Methods For Reducing Debt
For 2020, the most popular New Year's resolution people made was to manage their finances1 better. If you're looking to do the same in 2021, reducing your debt is one of the more meaningful actions you can take to improve your finances.
When you reduce your debt, you'll raise your credit score and lower your monthly expenses. All the money you would have paid toward debt can now go toward your various savings goals like buying a home or saving for retirement.
Explore the tips below to help you reduce your debt and make good on a New Year's resolution that will pay you back for investing in your financial wellness.
Get a side hustle
If you find you have some time to spare, a side hustle can help you chip away at your debt. From gig economy jobs to part-time or seasonal work around the holidays, every little bit you earn means more cash toward paying down your debt.
Side hustles don't have to bring in much to make a big difference, either. For example, if you have a $5000 credit card balance that charges 15% interest, making a minimum payment of roughly $113 means you'll take over five years to pay off that card and pay over $2,300 in interest. If you put an extra $200 toward that debt each month from a side hustle, you'll pay off your debt in only 18 months and only pay $612 in interest. A part-time gig that brings in just a couple hundred dollars a month can make an impact.
Adjust your budget
If you already have a budget in place, a budget review might be just what you need to find more money to help reduce your debt.
When reviewing your budget, don't automatically think you have to eliminate everything fun. Depriving yourself is a good way to make you quickly resent your debt payoff strategy. Instead, think of ways you can reduce everyday expenditures. Reducing your grocery bill or skipping a few take-out meals a month can translate to significant savings.
Leverage balance transfers
If you have available credit on your credit cards, using balance transfers can be a powerful way to accelerate your debt payoff. Many credit cards offer low balance transfer rates for a promotional period, say six or twelve months. By transferring balances to cards offering low introductory interest rates, you can save a significant amount in interest and make your debt disappear faster.
When exploring balance transfers, be on the lookout for any balance transfer fees and how those will add to the balance you're transferring.
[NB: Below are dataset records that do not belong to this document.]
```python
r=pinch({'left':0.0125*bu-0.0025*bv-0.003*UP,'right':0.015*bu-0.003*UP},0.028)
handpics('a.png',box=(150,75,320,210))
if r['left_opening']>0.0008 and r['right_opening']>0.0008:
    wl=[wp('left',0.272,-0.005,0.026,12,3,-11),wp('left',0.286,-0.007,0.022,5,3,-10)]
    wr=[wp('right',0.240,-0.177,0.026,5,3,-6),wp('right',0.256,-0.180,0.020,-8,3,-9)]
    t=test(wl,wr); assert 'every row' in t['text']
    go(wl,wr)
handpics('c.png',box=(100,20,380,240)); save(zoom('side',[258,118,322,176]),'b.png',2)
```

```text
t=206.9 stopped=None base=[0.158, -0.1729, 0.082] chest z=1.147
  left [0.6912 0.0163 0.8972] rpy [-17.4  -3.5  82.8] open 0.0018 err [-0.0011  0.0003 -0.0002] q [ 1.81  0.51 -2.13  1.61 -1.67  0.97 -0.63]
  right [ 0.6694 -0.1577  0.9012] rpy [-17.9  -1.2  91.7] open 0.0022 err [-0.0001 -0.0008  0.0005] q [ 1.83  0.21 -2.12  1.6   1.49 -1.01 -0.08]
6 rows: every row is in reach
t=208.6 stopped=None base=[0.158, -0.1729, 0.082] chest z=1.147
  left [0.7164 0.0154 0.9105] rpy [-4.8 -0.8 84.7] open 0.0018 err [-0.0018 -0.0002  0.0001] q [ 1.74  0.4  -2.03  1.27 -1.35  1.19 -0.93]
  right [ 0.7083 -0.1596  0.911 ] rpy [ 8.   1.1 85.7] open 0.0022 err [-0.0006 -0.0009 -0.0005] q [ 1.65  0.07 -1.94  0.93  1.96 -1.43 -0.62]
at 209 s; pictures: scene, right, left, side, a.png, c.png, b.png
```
Transfer fees average 3% to 5%2 of the balance you're transferring.
Because a HELOC is secured by your home, interest rates are often lower than with credit cards, student loans, and other personal loans.
Ask for a lower interest rate
Depending on how long you've had your credit card, you might be able to call your card issuer and ask for a lower interest rate. While this is a more aggressive strategy that's not guaranteed to work, those with longstanding good payment histories could score a rate reduction.
If you're also considering a balance transfer, you can use this as leverage to entice your card issuer to extend you the same offer or reduce your rate. The worst that can happen is the issuer says no, and you're no worse off than you were before you asked. However, if you score the rate reduction, you'll be saving interest, and your monthly payments will go further toward reducing your debt.
Consolidate to save
If keeping track of multiple loans and credit cards with higher interest rates is a hassle, you might consider a debt consolidation loan. If a loan offers a lower interest rate than the debts you want to combine, you'll save in interest and gain convenience by having one easy monthly payment.
Keep in mind that consolidating debt can seem like a convenient option if you're currently making multiple monthly payments. However, you don't want to sacrifice savings for convenience. Only consolidate debts that are at an interest rate higher than a new loan.
Consider a HELOC
If you're a homeowner, a home equity line of credit (HELOC) could help you reduce your debt by consolidating your debt into a single, low-interest monthly payment using your home equity as collateral. Because your home secures the loan, interest rates with a HELOC are often lower than with credit cards, student loans, and other personal loans.
When reviewing a HELOC as an option, speak with a loan officer or financial advisor to see if this type of strategy makes sense to help you reduce your debt. You'll need to take into consideration your home's equity, how long you plan to stay in your home, the interest rate (and how it compares to your current debt), and the closing costs associated with this type of line of credit. All will have an impact on whether a HELOC makes sense to pay down your debt.
With the six strategies above, you now have more tools in your financial toolbox to help you reduce your debt and stick to your New Year's resolution of managing your finances better.
Important disclosure information
This content is general in nature and does not constitute legal, tax, accounting, financial or investment advice. You are encouraged to consult with competent legal, tax, accounting, financial or investment professionals based on your specific circumstances. We do not make any warranties as to accuracy or completeness of this information, do not endorse any third-party companies, products, or services described here, and take no liability for your use of this information.